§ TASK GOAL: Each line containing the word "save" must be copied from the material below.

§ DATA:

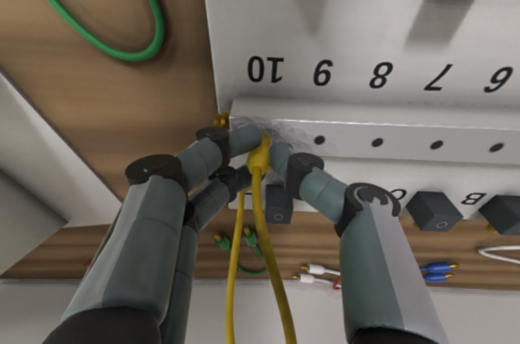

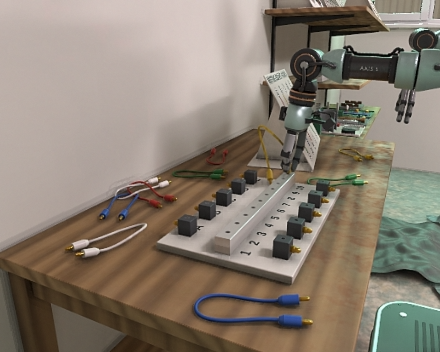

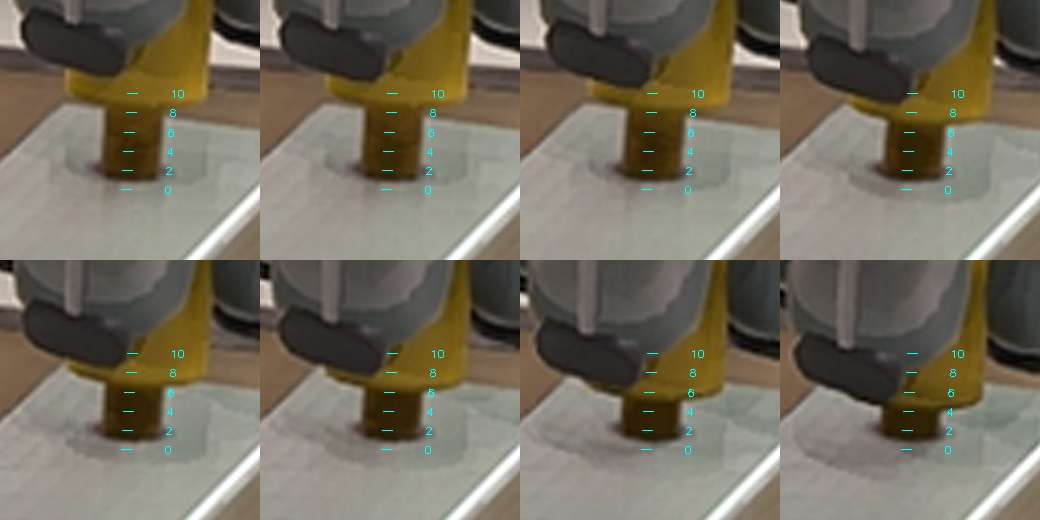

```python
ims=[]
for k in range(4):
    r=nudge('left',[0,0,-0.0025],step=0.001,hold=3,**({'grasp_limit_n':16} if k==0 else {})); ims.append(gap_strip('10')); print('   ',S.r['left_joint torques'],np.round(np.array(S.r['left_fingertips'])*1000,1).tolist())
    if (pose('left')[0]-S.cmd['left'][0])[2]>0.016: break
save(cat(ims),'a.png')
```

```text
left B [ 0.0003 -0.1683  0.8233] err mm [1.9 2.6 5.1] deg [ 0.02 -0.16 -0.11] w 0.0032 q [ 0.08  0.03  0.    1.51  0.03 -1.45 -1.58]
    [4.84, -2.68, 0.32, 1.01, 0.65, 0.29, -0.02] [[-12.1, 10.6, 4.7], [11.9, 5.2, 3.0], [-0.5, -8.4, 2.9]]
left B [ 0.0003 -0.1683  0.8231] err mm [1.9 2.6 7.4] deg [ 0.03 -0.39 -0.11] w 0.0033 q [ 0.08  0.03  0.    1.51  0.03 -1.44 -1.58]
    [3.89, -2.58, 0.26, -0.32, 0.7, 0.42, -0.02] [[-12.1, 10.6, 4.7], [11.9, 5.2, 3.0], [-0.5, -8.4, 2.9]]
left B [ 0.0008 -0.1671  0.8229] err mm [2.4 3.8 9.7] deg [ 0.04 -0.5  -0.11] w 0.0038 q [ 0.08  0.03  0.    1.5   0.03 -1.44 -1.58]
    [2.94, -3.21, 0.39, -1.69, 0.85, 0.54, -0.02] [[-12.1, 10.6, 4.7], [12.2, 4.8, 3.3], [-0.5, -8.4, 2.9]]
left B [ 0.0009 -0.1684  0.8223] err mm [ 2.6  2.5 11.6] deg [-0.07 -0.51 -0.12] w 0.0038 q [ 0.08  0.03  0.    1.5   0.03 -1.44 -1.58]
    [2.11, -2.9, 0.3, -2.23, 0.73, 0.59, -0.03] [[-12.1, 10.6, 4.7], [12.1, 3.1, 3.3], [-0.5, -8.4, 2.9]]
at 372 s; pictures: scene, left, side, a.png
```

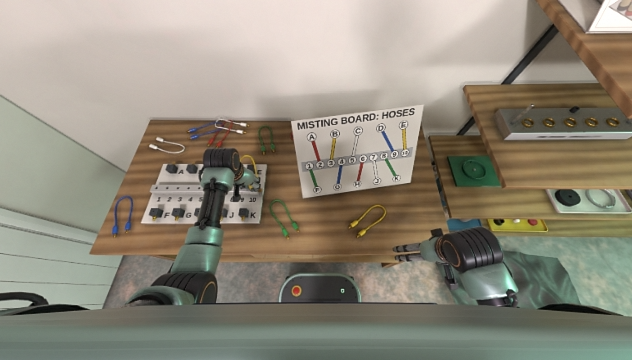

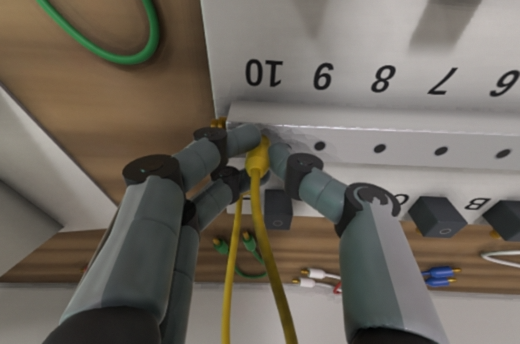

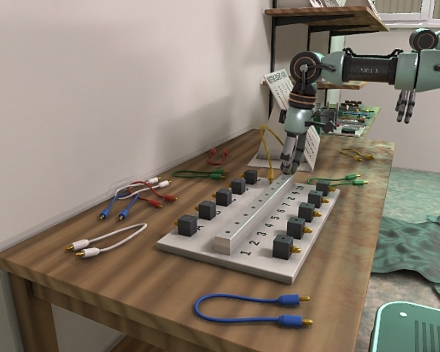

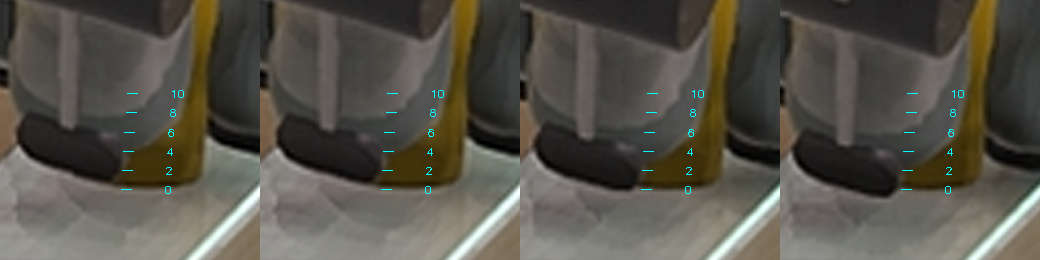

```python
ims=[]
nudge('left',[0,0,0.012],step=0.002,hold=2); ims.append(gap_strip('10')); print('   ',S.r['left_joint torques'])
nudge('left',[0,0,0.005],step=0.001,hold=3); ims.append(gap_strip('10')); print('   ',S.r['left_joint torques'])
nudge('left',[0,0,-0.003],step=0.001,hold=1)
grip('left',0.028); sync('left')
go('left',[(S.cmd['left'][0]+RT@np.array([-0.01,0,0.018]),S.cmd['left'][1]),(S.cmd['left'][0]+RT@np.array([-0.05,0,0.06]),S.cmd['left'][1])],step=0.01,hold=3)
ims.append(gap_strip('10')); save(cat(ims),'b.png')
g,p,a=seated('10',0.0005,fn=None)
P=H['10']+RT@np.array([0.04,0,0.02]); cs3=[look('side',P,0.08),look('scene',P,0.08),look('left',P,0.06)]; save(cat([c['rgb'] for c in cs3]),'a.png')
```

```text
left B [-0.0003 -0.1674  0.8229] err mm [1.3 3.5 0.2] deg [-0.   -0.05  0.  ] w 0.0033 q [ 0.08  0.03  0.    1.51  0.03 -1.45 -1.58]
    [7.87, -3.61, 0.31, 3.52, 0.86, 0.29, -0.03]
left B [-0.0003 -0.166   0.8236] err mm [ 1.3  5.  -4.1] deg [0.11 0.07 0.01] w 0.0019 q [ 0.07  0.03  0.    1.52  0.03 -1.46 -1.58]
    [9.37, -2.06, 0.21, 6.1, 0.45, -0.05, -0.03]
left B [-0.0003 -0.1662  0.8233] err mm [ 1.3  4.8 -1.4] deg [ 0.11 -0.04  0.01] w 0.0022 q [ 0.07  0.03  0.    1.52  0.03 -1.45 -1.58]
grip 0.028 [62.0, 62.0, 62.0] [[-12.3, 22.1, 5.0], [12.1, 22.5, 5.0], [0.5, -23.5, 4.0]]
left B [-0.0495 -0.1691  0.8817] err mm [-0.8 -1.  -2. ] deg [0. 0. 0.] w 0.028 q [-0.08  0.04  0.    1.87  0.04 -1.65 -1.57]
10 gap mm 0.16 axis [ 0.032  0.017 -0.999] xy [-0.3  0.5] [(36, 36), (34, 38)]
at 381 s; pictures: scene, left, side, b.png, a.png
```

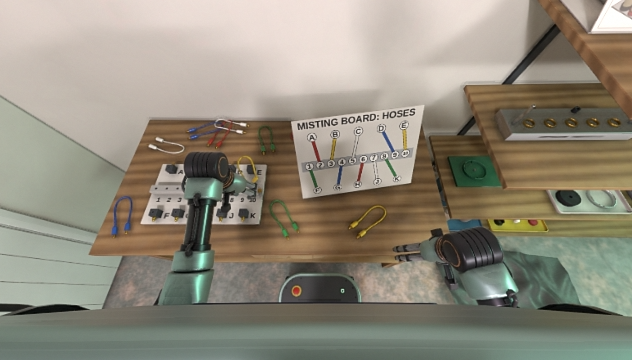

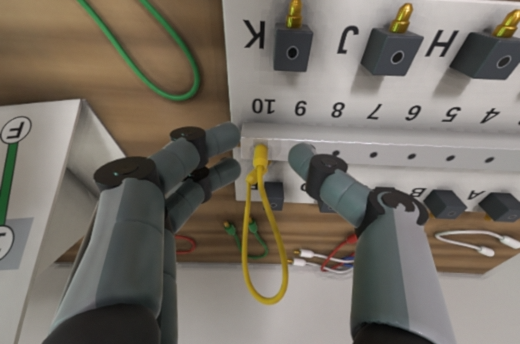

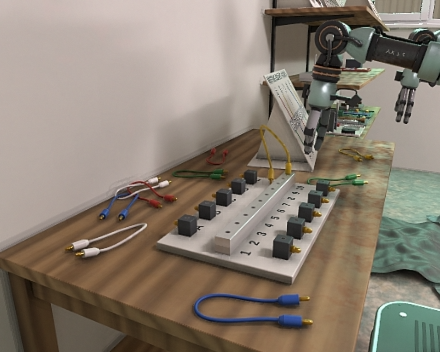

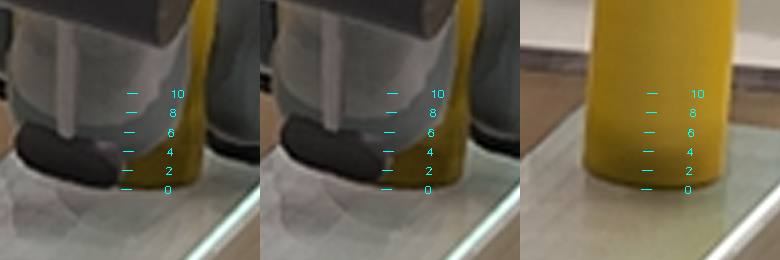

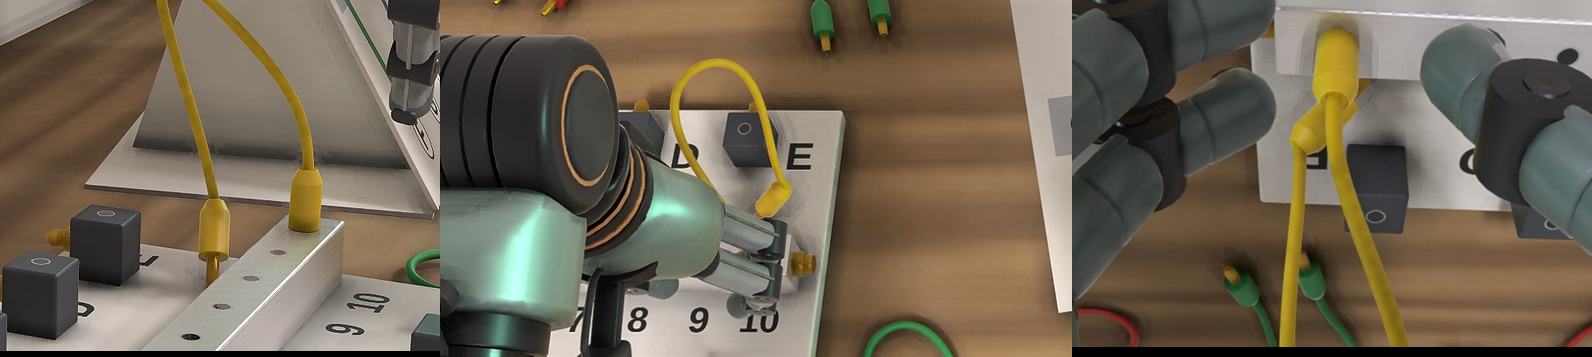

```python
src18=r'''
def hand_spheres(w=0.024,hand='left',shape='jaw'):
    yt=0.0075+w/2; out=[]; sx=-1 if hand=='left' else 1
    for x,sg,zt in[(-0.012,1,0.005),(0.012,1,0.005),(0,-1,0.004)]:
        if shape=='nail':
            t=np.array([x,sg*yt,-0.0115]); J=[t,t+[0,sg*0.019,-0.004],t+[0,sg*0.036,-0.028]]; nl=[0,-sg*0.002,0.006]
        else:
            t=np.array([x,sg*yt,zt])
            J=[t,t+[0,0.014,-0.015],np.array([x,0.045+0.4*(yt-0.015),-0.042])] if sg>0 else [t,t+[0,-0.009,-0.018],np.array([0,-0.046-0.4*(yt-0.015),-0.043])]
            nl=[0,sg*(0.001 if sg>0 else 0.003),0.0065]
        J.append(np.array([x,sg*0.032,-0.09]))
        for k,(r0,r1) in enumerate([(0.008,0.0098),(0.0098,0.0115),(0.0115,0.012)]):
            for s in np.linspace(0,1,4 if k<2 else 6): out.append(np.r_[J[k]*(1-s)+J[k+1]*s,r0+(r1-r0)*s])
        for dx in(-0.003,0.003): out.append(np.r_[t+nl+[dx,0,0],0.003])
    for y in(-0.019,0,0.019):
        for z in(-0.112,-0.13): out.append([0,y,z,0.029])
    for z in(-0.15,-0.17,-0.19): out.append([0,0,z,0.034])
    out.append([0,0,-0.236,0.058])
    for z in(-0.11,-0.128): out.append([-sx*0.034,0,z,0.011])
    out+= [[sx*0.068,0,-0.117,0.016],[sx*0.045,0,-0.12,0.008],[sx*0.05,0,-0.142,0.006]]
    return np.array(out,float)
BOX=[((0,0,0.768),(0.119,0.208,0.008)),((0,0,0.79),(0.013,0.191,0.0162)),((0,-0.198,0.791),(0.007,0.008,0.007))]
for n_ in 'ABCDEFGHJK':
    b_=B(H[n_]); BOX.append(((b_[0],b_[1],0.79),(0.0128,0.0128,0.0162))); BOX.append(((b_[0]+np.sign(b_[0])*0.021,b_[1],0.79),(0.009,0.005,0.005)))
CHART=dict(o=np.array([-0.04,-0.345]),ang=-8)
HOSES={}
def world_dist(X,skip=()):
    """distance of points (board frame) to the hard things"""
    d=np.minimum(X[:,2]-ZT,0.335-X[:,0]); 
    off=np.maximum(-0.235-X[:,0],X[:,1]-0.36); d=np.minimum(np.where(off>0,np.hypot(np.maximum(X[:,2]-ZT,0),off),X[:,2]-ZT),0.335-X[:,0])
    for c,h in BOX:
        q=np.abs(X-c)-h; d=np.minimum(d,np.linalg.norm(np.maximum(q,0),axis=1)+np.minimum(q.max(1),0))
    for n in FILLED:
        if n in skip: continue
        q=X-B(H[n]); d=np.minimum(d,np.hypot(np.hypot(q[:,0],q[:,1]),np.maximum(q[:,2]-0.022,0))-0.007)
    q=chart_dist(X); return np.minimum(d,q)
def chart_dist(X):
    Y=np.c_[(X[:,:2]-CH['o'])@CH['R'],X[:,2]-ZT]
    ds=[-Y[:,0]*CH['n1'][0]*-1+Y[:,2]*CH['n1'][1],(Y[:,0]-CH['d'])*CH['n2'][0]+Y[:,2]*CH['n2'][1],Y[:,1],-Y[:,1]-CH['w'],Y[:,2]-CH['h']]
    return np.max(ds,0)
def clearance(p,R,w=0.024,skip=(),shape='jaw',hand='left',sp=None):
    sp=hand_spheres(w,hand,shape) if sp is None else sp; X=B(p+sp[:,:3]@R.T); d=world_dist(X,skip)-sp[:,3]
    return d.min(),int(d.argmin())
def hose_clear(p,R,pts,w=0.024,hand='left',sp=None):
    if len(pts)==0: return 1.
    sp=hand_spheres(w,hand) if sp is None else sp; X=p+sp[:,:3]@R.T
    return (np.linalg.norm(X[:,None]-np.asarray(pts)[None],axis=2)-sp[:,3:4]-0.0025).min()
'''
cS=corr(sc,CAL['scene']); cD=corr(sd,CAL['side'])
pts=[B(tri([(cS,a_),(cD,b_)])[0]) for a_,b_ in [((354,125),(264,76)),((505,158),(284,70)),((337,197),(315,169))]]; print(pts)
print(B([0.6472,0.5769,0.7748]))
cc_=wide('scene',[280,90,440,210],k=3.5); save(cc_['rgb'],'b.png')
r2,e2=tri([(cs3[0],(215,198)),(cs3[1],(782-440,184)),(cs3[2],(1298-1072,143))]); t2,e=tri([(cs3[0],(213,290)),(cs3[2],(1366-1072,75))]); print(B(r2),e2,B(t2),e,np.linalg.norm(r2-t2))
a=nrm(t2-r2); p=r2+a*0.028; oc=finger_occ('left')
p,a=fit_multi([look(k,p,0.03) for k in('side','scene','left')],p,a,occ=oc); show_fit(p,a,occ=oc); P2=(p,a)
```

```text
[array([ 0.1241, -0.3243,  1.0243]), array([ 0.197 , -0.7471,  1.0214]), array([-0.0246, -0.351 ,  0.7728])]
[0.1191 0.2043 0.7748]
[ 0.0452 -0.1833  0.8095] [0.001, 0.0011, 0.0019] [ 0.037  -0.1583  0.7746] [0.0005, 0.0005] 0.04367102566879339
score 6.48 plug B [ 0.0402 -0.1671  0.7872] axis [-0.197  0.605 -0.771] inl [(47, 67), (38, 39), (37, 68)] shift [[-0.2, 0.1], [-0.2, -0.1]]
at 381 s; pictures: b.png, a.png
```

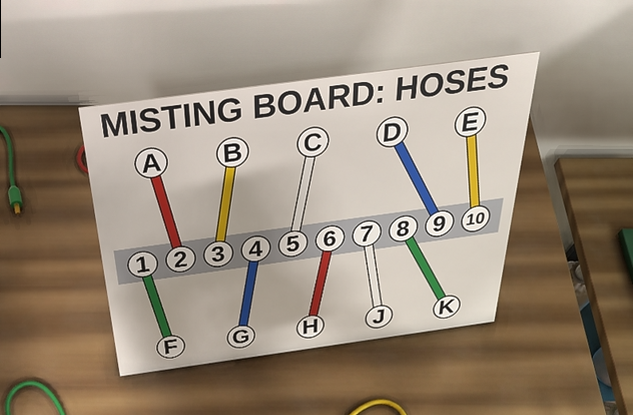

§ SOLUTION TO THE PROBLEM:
save(cat(ims),'a.png')
ims.append(gap_strip('10')); save(cat(ims),'b.png')
P=H['10']+RT@np.array([0.04,0,0.02]); cs3=[look('side',P,0.08),look('scene',P,0.08),look('left',P,0.06)]; save(cat([c['rgb'] for c in cs3]),'a.png')
cc_=wide('scene',[280,90,440,210],k=3.5); save(cc_['rgb'],'b.png')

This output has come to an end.